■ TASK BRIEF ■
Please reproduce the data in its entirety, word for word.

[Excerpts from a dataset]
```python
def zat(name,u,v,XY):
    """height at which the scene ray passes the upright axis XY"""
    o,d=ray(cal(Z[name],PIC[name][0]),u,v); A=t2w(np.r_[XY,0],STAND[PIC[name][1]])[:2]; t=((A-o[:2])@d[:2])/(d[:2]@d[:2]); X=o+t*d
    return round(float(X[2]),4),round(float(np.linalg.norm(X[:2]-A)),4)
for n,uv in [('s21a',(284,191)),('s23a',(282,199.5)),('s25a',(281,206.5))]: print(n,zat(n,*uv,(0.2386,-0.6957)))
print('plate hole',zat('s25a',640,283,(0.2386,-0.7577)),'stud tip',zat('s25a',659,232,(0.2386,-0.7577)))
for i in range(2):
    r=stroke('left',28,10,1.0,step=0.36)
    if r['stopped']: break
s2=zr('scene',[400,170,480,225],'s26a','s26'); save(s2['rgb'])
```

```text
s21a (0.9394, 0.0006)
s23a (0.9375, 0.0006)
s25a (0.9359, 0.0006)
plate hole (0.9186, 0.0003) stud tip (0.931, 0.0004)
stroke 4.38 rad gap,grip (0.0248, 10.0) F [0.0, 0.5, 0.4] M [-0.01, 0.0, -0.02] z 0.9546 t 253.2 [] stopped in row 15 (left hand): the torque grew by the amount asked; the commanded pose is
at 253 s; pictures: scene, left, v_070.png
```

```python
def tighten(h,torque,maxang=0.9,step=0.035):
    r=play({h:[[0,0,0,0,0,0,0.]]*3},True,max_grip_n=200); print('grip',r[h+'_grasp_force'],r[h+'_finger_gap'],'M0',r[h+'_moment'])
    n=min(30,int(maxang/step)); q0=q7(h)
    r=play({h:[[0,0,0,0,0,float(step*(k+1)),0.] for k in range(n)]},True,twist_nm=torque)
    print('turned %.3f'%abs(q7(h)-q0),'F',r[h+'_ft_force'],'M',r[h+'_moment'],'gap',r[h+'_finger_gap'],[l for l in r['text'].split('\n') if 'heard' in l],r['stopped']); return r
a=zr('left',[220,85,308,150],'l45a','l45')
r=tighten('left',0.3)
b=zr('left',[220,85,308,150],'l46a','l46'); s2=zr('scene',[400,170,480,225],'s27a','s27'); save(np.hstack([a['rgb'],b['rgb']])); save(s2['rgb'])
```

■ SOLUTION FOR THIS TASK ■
```python
def zat(name,u,v,XY):
    """height at which the scene ray passes the upright axis XY"""
    o,d=ray(cal(Z[name],PIC[name][0]),u,v); A=t2w(np.r_[XY,0],STAND[PIC[name][1]])[:2]; t=((A-o[:2])@d[:2])/(d[:2]@d[:2]); X=o+t*d
    return round(float(X[2]),4),round(float(np.linalg.norm(X[:2]-A)),4)
for n,uv in [('s21a',(284,191)),('s23a',(282,199.5)),('s25a',(281,206.5))]: print(n,zat(n,*uv,(0.2386,-0.6957)))
print('plate hole',zat('s25a',640,283,(0.2386,-0.7577)),'stud tip',zat('s25a',659,232,(0.2386,-0.7577)))
for i in range(2):
    r=stroke('left',28,10,1.0,step=0.36)
    if r['stopped']: break
s2=zr('scene',[400,170,480,225],'s26a','s26'); save(s2['rgb'])
```

```text
s21a (0.9394, 0.0006)
s23a (0.9375, 0.0006)
s25a (0.9359, 0.0006)
plate hole (0.9186, 0.0003) stud tip (0.931, 0.0004)
stroke 4.38 rad gap,grip (0.0248, 10.0) F [0.0, 0.5, 0.4] M [-0.01, 0.0, -0.02] z 0.9546 t 253.2 [] stopped in row 15 (left hand): the torque grew by the amount asked; the commanded pose is
at 253 s; pictures: scene, left, v_070.png
```

```python
def tighten(h,torque,maxang=0.9,step=0.035):
    r=play({h:[[0,0,0,0,0,0,0.]]*3},True,max_grip_n=200); print('grip',r[h+'_grasp_force'],r[h+'_finger_gap'],'M0',r[h+'_moment'])
    n=min(30,int(maxang/step)); q0=q7(h)
    r=play({h:[[0,0,0,0,0,float(step*(k+1)),0.] for k in range(n)]},True,twist_nm=torque)
    print('turned %.3f'%abs(q7(h)-q0),'F',r[h+'_ft_force'],'M',r[h+'_moment'],'gap',r[h+'_finger_gap'],[l for l in r['text'].split('\n') if 'heard' in l],r['stopped']); return r
a=zr('left',[220,85,308,150],'l45a','l45')
r=tighten('left',0.3)
b=zr('left',[220,85,308,150],'l46a','l46'); s2=zr('scene',[400,170,480,225],'s27a','s27'); save(np.hstack([a['rgb'],b['rgb']])); save(s2['rgb'])
```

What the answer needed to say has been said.